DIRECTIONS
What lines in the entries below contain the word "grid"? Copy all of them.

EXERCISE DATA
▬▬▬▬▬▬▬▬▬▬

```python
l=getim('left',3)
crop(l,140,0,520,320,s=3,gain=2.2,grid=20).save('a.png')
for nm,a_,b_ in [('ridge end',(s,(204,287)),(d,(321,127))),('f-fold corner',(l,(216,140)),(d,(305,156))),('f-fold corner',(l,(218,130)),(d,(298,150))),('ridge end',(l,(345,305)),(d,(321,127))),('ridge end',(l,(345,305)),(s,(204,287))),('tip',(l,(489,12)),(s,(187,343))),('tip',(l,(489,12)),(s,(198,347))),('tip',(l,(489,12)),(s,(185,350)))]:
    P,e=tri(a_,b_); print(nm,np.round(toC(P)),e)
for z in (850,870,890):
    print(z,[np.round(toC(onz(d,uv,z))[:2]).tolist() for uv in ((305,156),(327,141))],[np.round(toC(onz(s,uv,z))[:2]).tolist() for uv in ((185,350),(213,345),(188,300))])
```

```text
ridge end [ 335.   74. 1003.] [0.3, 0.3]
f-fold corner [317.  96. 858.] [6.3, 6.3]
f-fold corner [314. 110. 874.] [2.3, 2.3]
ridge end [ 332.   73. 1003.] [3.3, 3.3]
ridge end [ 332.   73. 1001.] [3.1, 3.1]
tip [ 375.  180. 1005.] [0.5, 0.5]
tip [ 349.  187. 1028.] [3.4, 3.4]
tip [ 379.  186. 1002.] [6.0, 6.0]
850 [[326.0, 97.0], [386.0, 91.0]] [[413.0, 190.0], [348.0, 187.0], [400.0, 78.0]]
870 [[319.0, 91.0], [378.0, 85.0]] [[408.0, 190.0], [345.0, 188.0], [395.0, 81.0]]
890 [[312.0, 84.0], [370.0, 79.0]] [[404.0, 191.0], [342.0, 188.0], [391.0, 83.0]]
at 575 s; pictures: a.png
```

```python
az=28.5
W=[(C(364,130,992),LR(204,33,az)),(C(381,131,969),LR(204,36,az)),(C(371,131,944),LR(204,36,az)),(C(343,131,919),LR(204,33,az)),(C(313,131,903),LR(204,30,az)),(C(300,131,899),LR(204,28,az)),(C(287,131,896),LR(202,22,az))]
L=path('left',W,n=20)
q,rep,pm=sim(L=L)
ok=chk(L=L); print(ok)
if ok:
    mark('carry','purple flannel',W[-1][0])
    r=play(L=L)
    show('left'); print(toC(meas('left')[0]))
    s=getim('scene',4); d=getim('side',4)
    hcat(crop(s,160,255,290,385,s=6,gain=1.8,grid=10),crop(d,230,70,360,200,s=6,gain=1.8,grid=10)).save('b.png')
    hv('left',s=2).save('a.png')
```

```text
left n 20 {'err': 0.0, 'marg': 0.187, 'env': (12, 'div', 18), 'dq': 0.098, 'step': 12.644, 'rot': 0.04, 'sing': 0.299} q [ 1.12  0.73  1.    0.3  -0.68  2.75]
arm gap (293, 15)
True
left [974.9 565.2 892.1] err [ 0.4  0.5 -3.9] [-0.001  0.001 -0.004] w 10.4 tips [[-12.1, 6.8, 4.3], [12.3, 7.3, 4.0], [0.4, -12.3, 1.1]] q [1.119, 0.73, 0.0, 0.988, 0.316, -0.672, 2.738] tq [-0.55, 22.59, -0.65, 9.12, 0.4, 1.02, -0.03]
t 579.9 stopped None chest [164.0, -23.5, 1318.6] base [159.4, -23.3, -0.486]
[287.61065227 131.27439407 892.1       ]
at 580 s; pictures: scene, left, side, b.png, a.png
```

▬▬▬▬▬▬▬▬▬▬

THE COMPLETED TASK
crop(l,140,0,520,320,s=3,gain=2.2,grid=20).save('a.png')
    hcat(crop(s,160,255,290,385,s=6,gain=1.8,grid=10),crop(d,230,70,360,200,s=6,gain=1.8,grid=10)).save('b.png')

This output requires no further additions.